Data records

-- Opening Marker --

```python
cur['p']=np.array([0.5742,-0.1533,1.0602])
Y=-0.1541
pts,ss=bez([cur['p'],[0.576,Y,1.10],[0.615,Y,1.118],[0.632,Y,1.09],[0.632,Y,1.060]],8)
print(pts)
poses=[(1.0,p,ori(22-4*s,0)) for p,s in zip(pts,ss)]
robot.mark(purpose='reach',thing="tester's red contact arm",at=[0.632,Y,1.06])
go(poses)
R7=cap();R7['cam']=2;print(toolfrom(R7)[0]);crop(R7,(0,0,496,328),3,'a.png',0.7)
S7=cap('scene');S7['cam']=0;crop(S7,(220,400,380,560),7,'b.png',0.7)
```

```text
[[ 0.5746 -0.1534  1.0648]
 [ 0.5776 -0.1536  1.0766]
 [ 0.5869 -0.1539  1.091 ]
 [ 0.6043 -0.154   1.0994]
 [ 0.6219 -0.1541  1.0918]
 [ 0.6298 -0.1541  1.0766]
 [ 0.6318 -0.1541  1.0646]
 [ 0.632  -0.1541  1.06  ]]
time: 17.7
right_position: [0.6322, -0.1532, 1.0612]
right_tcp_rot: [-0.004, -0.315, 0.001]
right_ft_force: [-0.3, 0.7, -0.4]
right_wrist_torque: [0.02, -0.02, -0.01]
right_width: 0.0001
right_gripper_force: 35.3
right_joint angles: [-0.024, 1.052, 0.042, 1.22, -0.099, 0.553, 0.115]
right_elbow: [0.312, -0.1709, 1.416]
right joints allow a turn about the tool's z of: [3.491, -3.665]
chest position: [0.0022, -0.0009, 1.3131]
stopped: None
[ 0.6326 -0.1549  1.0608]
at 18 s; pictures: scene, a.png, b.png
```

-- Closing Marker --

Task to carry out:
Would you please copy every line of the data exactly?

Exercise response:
```python
cur['p']=np.array([0.5742,-0.1533,1.0602])
Y=-0.1541
pts,ss=bez([cur['p'],[0.576,Y,1.10],[0.615,Y,1.118],[0.632,Y,1.09],[0.632,Y,1.060]],8)
print(pts)
poses=[(1.0,p,ori(22-4*s,0)) for p,s in zip(pts,ss)]
robot.mark(purpose='reach',thing="tester's red contact arm",at=[0.632,Y,1.06])
go(poses)
R7=cap();R7['cam']=2;print(toolfrom(R7)[0]);crop(R7,(0,0,496,328),3,'a.png',0.7)
S7=cap('scene');S7['cam']=0;crop(S7,(220,400,380,560),7,'b.png',0.7)
```

```text
[[ 0.5746 -0.1534  1.0648]
 [ 0.5776 -0.1536  1.0766]
 [ 0.5869 -0.1539  1.091 ]
 [ 0.6043 -0.154   1.0994]
 [ 0.6219 -0.1541  1.0918]
 [ 0.6298 -0.1541  1.0766]
 [ 0.6318 -0.1541  1.0646]
 [ 0.632  -0.1541  1.06  ]]
time: 17.7
right_position: [0.6322, -0.1532, 1.0612]
right_tcp_rot: [-0.004, -0.315, 0.001]
right_ft_force: [-0.3, 0.7, -0.4]
right_wrist_torque: [0.02, -0.02, -0.01]
right_width: 0.0001
right_gripper_force: 35.3
right_joint angles: [-0.024, 1.052, 0.042, 1.22, -0.099, 0.553, 0.115]
right_elbow: [0.312, -0.1709, 1.416]
right joints allow a turn about the tool's z of: [3.491, -3.665]
chest position: [0.0022, -0.0009, 1.3131]
stopped: None
[ 0.6326 -0.1549  1.0608]
at 18 s; pictures: scene, a.png, b.png
```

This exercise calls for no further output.